The Federal Court of Appeal upheld the decision in April in another blow to the industry in Canada, Zarate said.
Zarate said the industry has been in contraction, a process that accelerated in the last 15 years when Chinese exporters ramped up their presence in Canada. They now account for more than half the country’s market share.
He said Canadian firms find themselves competing in a “disrupted market,” where Chinese-made products cost half or even a third of the price of those made in Canada.
“Even before the case, we’ve seen many Canadian plywood mills and veneer mills disappear throughout the years because they could not compete against the Chinese imports,” he said.
Ottawa-based trade lawyer Gordon LaFortune acted for several Chinese companies that came under scrutiny by the Canada Border Services Agency.
He said his clients were able to show that their costs weren’t distorted as the Canadian industry players claimed, meaning there was no “particular market situation” that justified the imposition of duties on their products.
“The CBSA is not a shrinking violet. If there was a shred of evidence that showed dumping, if there was a shred of evidence they could have relied on to find a particular market situation, (they) would have done it, but they didn’t,” LaFortune said.
The association and its members said in the complaint to the border agency in 2020 that there had been “injurious dumping and subsidizing” of products by Chinese producers.
The Canadian companies tried to convince the agency that the market in China was distorted by illegally harvested wood and heavy government control and subsidization, hoping duties would be slapped on imported products as a result.
The agency identified hundreds of China-based firms in the market, but few responded to its requests for information during the probe.
Ultimately, the agency did not find the existence of a “particular market situation” in the decorative plywood space involving a number of Chinese firms, though it did find some were indeed dumping product and receiving subsidies.
At the same time, the Canadian International Trade Tribunal began an inquiry stemming from the domestic producers’ complaint to the CBSA.
In February 2021, the tribunal determined that dumping and subsidizing decorative plywood products had “not caused injury and are not threatening to cause injury to the domestic industry.”
The findings of both the CBSA and the tribunal, and more recently the Federal Court of Appeal, have “dumbfounded” those working in Canada’s decorative plywood industry, said Jeff Bromley, chair of the United Steelworkers’ Wood Council.
The union has a few hundred members working in the decorative plywood industry in Ontario, Bromley said, and the United States imposed anti-dumping and countervailing duties on Chinese-made products several years ago.
“The fact that the Americans were successful in establishing countervailing duties on the same product and we were not, we’re a little flabbergasted to be quite honest,” Bromley said.

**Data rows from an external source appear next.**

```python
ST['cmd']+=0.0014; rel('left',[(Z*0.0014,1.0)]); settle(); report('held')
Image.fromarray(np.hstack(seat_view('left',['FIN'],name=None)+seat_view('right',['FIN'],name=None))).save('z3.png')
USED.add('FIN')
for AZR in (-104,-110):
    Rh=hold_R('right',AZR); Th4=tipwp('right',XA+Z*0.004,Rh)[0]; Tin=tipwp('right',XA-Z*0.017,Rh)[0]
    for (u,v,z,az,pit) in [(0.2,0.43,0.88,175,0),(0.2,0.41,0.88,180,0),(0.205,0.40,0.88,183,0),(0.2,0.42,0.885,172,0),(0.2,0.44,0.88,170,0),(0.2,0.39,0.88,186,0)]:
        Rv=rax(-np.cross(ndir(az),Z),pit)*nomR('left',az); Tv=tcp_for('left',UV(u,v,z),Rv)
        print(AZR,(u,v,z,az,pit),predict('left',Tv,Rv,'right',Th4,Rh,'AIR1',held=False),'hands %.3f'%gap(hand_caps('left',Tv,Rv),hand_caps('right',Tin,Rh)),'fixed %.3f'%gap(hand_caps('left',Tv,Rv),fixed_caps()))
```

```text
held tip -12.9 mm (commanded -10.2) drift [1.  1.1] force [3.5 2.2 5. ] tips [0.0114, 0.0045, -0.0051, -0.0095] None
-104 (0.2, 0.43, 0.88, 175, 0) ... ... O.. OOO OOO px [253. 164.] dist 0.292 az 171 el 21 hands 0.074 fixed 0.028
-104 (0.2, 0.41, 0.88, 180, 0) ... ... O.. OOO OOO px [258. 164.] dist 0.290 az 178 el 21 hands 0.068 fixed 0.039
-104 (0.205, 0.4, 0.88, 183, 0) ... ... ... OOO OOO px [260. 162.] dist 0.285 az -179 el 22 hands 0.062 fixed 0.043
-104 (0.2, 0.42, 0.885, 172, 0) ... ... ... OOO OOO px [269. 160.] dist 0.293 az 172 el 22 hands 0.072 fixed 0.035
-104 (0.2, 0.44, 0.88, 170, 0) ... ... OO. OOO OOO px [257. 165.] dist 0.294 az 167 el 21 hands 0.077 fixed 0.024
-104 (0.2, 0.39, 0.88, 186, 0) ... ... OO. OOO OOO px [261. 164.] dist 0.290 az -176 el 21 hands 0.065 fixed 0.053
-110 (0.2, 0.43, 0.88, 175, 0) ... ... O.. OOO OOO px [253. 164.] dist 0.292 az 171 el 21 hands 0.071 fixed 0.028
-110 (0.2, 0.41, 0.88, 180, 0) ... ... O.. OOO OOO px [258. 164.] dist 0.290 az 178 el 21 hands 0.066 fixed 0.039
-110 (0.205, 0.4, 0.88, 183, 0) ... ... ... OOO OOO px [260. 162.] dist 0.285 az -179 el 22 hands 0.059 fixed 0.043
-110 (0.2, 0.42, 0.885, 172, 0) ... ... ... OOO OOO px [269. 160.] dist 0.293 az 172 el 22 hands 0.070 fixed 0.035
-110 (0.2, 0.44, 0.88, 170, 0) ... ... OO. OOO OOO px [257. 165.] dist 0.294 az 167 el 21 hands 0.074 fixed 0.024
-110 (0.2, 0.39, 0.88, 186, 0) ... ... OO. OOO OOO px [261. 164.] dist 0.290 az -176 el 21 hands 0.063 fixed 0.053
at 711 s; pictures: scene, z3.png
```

In 2017, the U.S. International Trade Commission found the Chinese imports were harming American producers and it imposed anti-dumping and anti-subsidy duties of more than 180 per cent based on industry complaints similar to those of Canadian firms today.
Canadian labour standards and wages are much higher compared to China, Bromley said, and cheaply produced decorative plywood products imported into Canada are “harming Canadian jobs.”
“We can’t compete with what they’re doing, how they’re producing the products,” he said.
For the union and its members, Bromley said the issue comes down to protecting well-paying Canadian jobs that produce products according to high standards of sustainability.
LaFortune, meanwhile, said he understands why domestic producers claim to be “hard done by,” but imposing duties on products imported from China wouldn’t only affect the foreign companies that make them.
“What about the rest of the Canadian industry? What about the construction workers who are installing hardwood and plywood? What about the companies that are buying it? Distribute it? The manufacturers who use it in furniture? Are we gonna impose additional costs on them?,” LaFortune said. “Because that’s what will happen.”